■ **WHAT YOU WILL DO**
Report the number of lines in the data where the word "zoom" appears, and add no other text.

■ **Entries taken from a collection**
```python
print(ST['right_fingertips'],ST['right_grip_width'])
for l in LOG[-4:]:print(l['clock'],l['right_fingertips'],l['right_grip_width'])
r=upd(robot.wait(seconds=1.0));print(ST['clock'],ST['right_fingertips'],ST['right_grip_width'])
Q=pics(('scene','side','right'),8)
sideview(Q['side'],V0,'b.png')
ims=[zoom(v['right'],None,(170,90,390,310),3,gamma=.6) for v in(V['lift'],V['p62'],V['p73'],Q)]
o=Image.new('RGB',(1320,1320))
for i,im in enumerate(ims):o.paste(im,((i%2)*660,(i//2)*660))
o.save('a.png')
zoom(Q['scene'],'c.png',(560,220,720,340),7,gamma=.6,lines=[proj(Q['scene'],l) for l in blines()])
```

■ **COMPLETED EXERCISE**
2